Nonlinear Viscoelasticity of Silicone Carbide Whisker-Filled Liquid Crystalline Polymer Melts

Abstract

Dynamic viscoelasticity of melts of semi-aromatic liquid crystalline polymer (LCP) and its silicone carbide (SiC) whisker-filled compounds was measured to analyze quantitatively their nonlinear viscoelastic properties by Fourier expansion of the shear stress wave. For LCP the tertiary terms, G'3 and G″3, are considerably smaller than their primary terms, G'1 and G″1, i.e. their viscoelasticity is almost linear.

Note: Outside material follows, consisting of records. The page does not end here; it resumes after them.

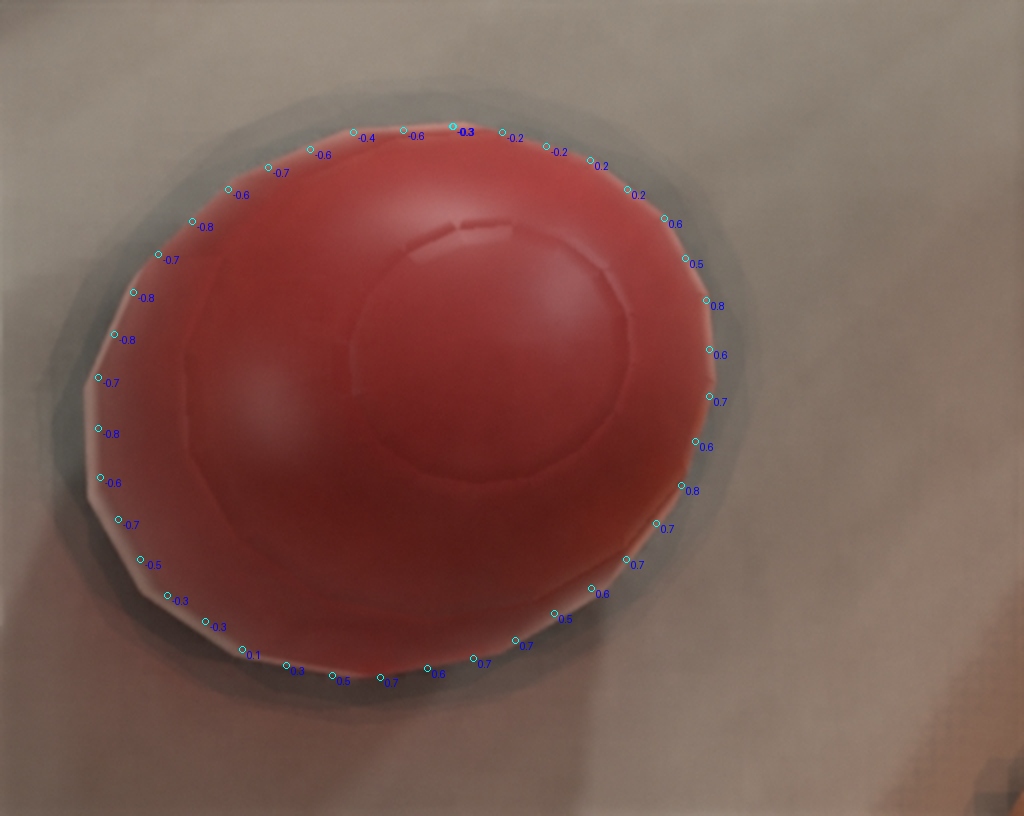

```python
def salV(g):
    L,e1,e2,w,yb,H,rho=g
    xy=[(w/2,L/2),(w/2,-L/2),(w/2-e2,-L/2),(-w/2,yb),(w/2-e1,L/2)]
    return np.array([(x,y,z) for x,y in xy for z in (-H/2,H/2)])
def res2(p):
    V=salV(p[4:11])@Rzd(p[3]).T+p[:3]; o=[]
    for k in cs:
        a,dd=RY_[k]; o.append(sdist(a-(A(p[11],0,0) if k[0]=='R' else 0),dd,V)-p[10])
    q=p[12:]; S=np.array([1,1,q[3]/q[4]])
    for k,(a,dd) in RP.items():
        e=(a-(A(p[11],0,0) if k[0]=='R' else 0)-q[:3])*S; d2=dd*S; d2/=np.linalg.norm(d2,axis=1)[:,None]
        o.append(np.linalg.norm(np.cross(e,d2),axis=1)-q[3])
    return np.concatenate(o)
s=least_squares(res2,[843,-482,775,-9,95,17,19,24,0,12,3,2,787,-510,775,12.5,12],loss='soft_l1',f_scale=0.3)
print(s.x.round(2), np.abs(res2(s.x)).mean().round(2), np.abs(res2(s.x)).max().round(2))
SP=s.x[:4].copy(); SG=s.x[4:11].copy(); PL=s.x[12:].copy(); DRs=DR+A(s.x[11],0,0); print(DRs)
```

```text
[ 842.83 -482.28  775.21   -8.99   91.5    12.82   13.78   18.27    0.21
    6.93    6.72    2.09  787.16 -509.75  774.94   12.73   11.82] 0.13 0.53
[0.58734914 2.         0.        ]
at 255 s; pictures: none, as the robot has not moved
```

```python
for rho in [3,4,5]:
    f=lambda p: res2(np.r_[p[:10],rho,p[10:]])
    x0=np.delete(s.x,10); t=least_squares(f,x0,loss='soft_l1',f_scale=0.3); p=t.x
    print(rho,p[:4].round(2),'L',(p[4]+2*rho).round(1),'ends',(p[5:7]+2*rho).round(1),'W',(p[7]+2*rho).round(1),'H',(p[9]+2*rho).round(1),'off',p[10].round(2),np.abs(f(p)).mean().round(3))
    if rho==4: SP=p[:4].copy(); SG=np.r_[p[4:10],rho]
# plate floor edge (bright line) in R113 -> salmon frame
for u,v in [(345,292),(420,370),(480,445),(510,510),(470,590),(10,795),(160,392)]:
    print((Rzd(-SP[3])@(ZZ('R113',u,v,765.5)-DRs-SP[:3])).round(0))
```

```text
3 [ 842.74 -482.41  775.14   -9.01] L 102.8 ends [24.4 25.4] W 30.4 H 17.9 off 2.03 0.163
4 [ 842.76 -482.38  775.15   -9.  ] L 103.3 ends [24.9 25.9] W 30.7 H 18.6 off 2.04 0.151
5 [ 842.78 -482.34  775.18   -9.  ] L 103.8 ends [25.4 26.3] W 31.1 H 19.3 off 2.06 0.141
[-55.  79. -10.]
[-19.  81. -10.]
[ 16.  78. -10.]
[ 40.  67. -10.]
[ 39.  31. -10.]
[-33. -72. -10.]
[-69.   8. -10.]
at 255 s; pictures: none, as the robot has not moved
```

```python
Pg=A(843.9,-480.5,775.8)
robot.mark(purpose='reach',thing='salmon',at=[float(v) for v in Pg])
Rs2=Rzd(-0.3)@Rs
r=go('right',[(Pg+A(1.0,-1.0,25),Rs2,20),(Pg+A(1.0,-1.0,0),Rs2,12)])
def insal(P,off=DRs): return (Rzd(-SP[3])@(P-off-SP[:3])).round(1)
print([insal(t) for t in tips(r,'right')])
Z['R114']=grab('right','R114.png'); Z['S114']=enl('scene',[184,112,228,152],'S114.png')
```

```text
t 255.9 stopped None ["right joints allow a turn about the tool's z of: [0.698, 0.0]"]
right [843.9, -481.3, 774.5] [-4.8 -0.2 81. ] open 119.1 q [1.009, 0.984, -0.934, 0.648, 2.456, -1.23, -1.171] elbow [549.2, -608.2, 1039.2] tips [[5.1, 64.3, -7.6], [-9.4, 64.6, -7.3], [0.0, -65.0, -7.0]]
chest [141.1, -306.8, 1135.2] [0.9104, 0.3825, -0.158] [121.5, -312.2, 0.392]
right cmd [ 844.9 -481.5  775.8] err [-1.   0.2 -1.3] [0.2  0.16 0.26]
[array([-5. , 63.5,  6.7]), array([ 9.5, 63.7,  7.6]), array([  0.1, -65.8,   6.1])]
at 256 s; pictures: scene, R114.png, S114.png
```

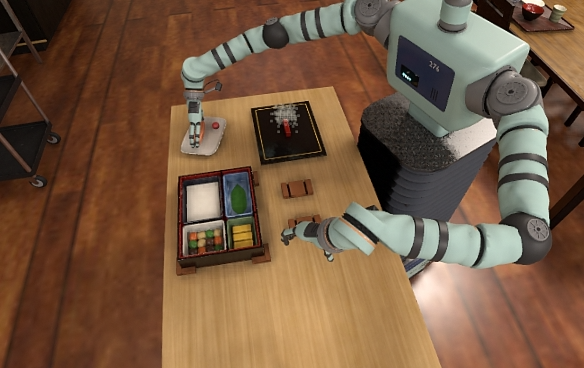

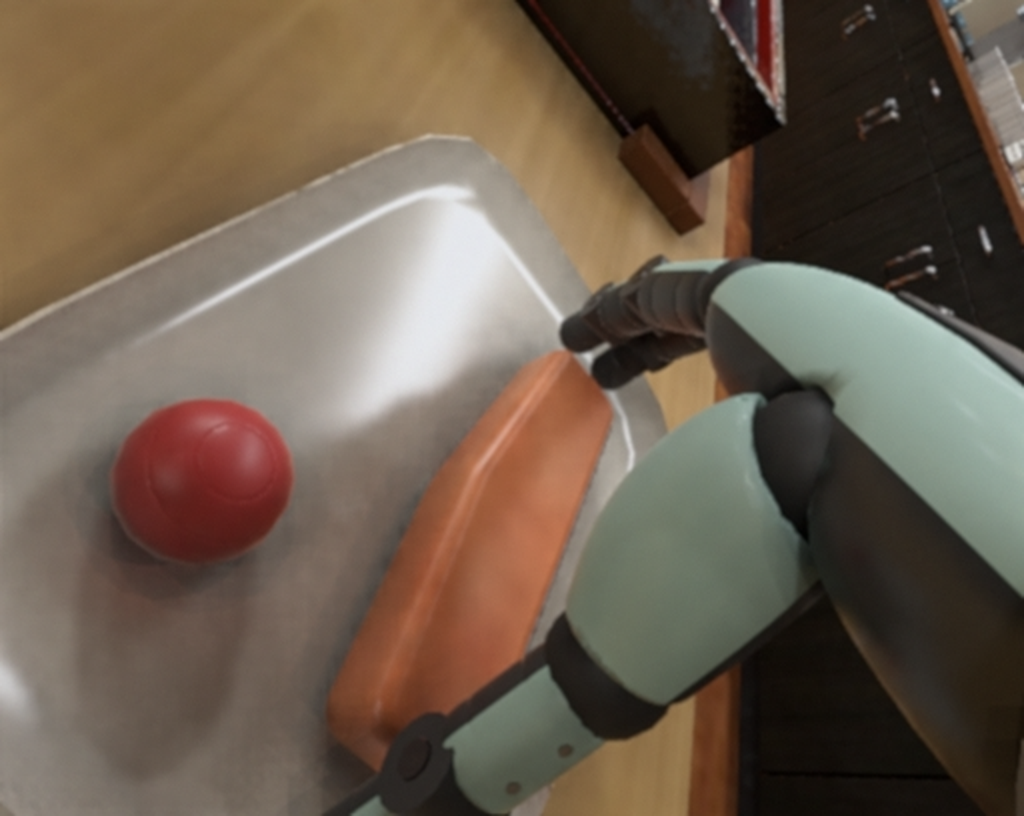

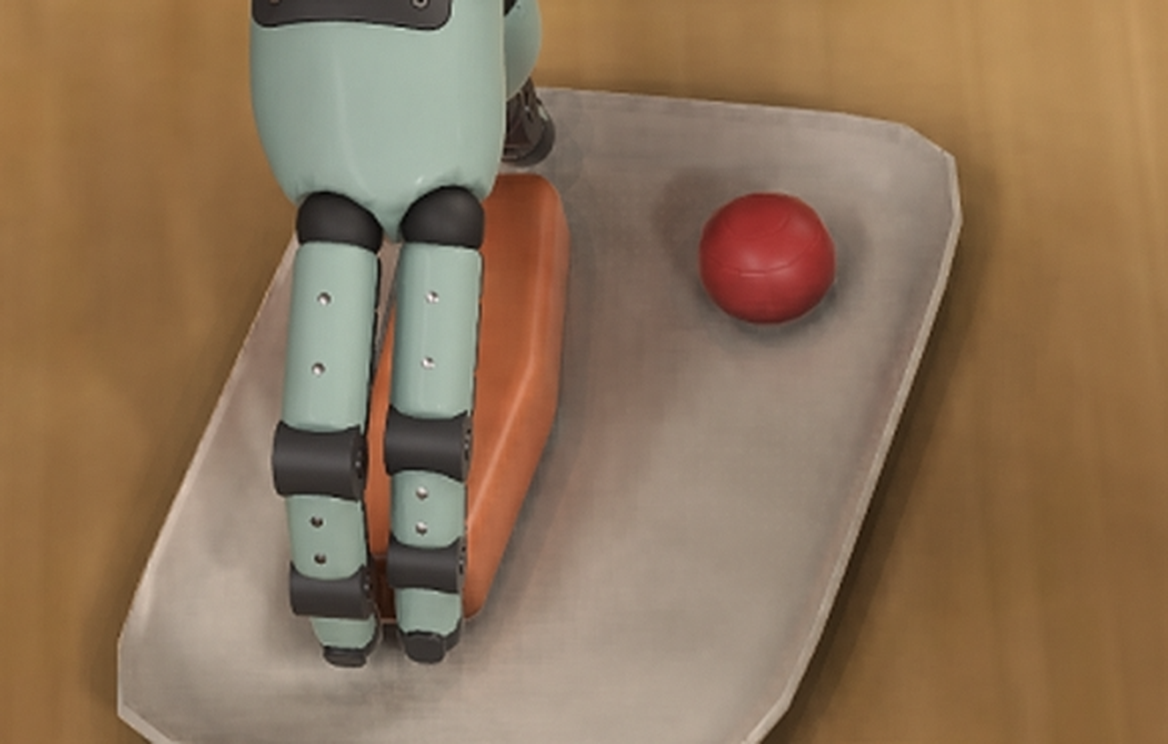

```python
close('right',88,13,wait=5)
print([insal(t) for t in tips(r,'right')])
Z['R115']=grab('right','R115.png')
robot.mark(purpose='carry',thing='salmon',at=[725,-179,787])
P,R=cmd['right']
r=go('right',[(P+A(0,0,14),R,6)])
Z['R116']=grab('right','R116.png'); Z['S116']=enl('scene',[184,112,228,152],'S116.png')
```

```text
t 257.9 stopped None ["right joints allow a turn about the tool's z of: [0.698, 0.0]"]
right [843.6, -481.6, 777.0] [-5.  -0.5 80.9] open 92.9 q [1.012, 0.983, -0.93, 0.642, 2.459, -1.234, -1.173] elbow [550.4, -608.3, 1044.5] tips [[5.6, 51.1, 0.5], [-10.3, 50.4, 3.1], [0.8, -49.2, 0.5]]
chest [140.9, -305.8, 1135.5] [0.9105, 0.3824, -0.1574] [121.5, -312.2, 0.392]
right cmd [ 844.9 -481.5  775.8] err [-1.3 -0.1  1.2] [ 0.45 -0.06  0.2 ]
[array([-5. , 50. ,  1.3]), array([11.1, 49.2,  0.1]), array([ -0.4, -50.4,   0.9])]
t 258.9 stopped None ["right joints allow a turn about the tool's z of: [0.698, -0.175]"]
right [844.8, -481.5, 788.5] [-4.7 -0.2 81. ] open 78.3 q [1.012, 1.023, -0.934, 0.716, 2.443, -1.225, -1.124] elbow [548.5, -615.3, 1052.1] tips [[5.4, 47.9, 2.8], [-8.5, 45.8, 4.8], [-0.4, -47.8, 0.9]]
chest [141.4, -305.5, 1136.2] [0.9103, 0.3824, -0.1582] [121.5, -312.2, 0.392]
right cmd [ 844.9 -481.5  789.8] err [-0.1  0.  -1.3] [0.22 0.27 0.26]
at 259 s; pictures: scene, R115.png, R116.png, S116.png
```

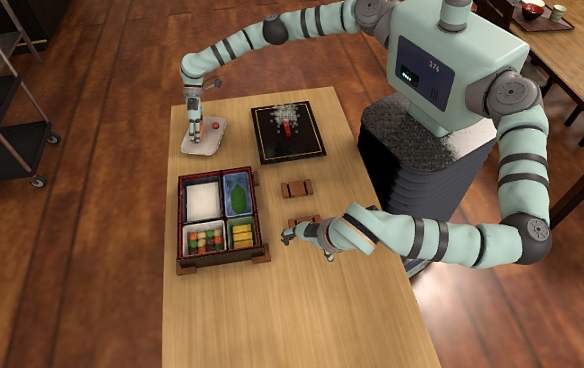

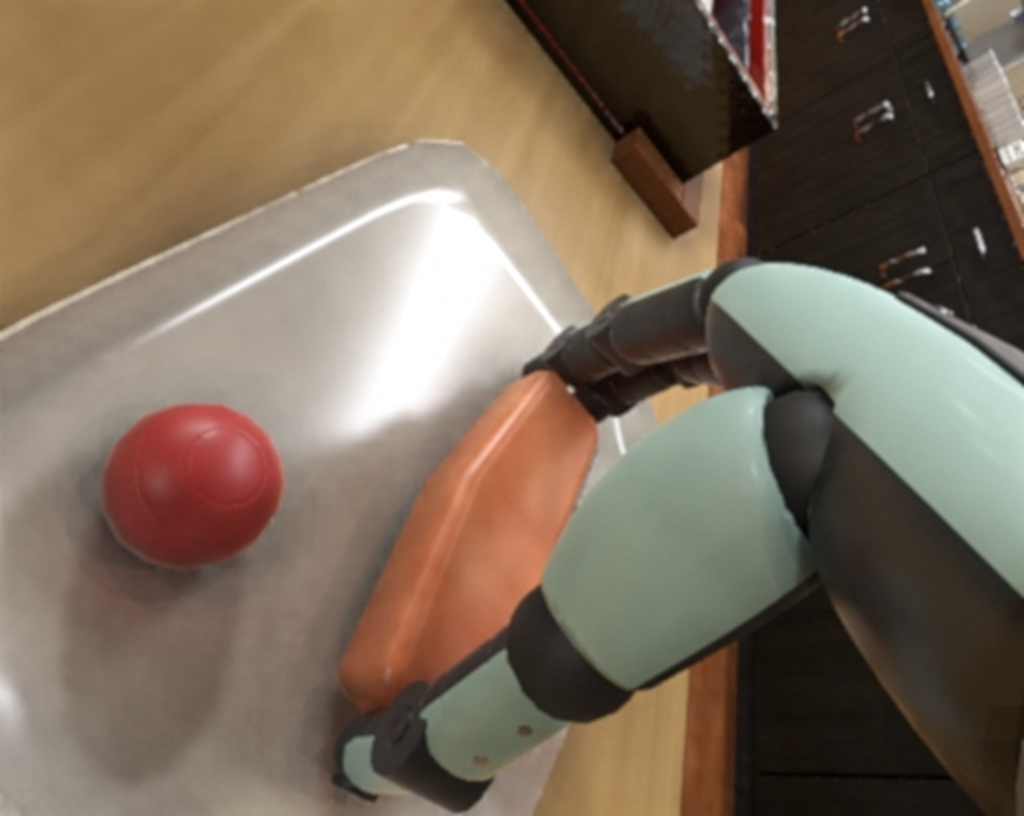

Viscoelastic behaviour of the silicone carbide whisker-filled LCP system was compared with that of the carbon fiber (CF)- and glass fiber (GF)-filled LCP systems presented in [18]. The CF/LCP system shows a dependence of the oscillatory angle upon its G'i and G″i, making both accordingly decrease with increasing i from 1 to 3 and 5. The G'3 and G″3 values of the polymer system, compared to its G'1 and G″1 counterparts, are sufficiently large not to be negligible, suggesting that the system's viscoelasticity is nonlinear. Furthermore, the SiC whisker-filled LCP system was examined for the dependence of the ratios G'i/G'1 and G″i/G″1 (i = 3, 5), and Gi/G1 (i = 3, 5, 7) as indicators of the degree of viscoelastic nonlinearity upon angular frequency. The results did not show any significant difference between G'3/G'1 and G'5/G'1 values, or between G″3/G″1 and G″5/G″1 values. The ratio Gi/G1 (i = 3, 5, 7), representing the nonlinearity of viscoelasticity of the system, however, is higher with an increase in the oscillatory angle.